Let’s learn some Vatican history..
The Vatican City, also called simply the Vatican , is the smallest independent state in the world, both in terms of number of inhabitants, or 453, and of territorial extension with just 44 hectares of surface. It is partly circumscribed by the Vatican walls and extends, over the basilica of St. Peter , up to a band of travertine that joins the external ends of the colonnade to the ground, marking the border of the state at the edge of the square, which is usually accessed freely.
The Vatican City State arose following the Lateran Treaty , signed on 11 February 1929, between the Holy See and Italy, which sanctioned its personality as a sovereign body under international public law, established to ensure the Holy See , in its capacity as the supreme institution of the Catholic Church, “absolute and visible independence and guaranteeing it an indisputable sovereignty even in the international field”, as indicated in the preamble of the aforementioned Treaty.
The legal nature of the state
The form of government is absolute monarchy. The Supreme Pontiff, Sovereign of the Vatican City State, has full legislative, executive and judicial powers. During the period of vacancy, the same powers belong to the College of Cardinals , which, however, may issue legislative provisions only in cases of urgency and with effect limited to the duration of the vacancy, unless they are confirmed by the Supreme Pontiff subsequently elected according to the law. canonical.
The Vatican term
The Vatican City inherits its name from the hill, located on the right bank of the Tiber, on which it stands.

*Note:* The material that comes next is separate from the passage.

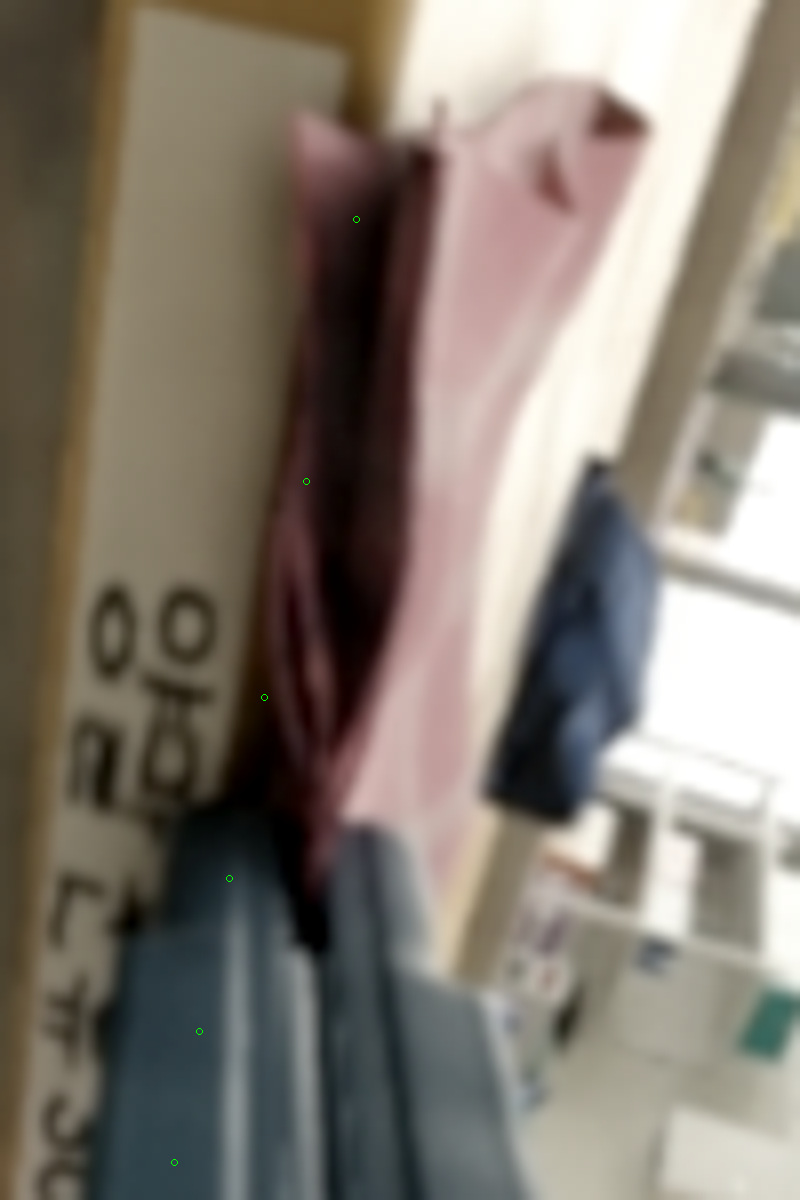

The term derives, according to some – including the Latin author Marco Terenzio Varrone, reported by Aulus Gellio – from the name of an ancient Roman deity, Vaticanus , while others claim it derives from the Latin verb vaticinàri , in Italian “predire”, assuming that several oracles were active in the area. Sesto Pompeo Festus remembers, in fact, how this was a meeting place for some Etruscan fortune-tellers. Pliny the Elder, on the other hand, tells of the existence on the hill of a holm oak believed to be the oldest in Rome, to which magical powers were attributed and on whose trunk was affixed a bronze sign with some Etruscan letters.
Saint Peter’s Church
The construction of the current St. Peter’s Basilica was begun on April 18, 1506 under Pope Julius II and ended in 1626, during the pontificate of Pope Urban VIII, while the arrangement of the square in front was only completed in 1667. On the same site, before of today’s basilica, there was another dating back to the fourth century, built by the Roman emperor Constantine I on the area of the circus of Nero and a contiguous necropolis where tradition has it that St. Peter, the first of the apostles of Jesus, had been buried after his crucifixion.

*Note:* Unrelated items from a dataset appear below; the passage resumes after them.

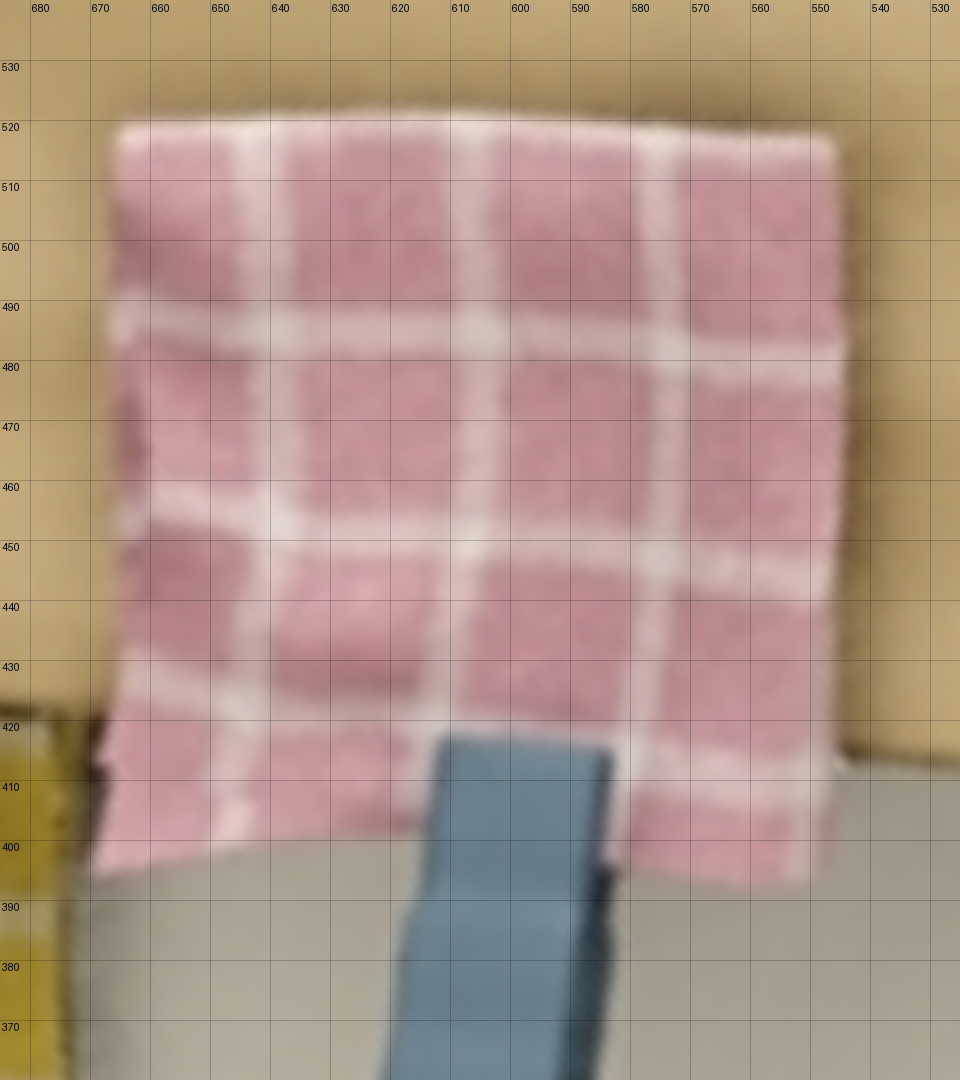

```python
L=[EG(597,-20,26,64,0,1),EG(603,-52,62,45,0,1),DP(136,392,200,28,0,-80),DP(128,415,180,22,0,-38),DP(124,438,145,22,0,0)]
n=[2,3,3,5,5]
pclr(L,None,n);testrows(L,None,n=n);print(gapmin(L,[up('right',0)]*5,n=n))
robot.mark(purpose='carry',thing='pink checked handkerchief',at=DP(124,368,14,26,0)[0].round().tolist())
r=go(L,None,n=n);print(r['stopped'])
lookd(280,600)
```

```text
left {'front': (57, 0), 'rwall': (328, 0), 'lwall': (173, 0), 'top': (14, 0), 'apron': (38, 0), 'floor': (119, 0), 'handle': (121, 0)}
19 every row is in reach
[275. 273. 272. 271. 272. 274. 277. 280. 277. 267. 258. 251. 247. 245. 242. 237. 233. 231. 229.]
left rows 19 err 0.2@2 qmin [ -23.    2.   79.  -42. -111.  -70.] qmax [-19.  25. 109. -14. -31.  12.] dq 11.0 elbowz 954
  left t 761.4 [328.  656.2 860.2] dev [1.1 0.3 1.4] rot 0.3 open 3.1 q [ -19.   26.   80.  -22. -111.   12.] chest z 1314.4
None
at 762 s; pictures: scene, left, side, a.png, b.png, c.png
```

What to see of the Vatican outside and inside the walls?
- the St. Peter’s Basilica . The history of this basilica and its symbolic value: only this could – or should – trigger the spring of curiosity. A tip: climb the dome, and from up there… look at Rome!
- the Pietà by Michelangelo . Buonarroti could not have sculpted something more similar to reality and pain. The desperation of the face of the Madonna and the suffering body of Christ give shape to a sculpture that cannot fail to be admired.
- the Sistine Chapel . You could spend hours and hours with your nose upwards to discover ever new details that leave you breathless.
- the Vatican Museums . The most beautiful museum in the world, consisting of many rooms and places such as the courtyard of the Pigna , the Chiaramonti museum , the Pio-Clementino museum , the gallery of candelabra , the gallery of tapestries , the gallery of geographical maps , the Sobieski room , the room Immaculate Conception , the Raphael rooms , the museum of modern Art and contemporary and Art Gallery .
- the Sacred Vatican Grottoes. They lie under the central nave of the basilica where, in addition to the tombs of various popes and rulers, there are early Christian sarcophagi, architectural and ornamental fragments and various monuments from the old basilica.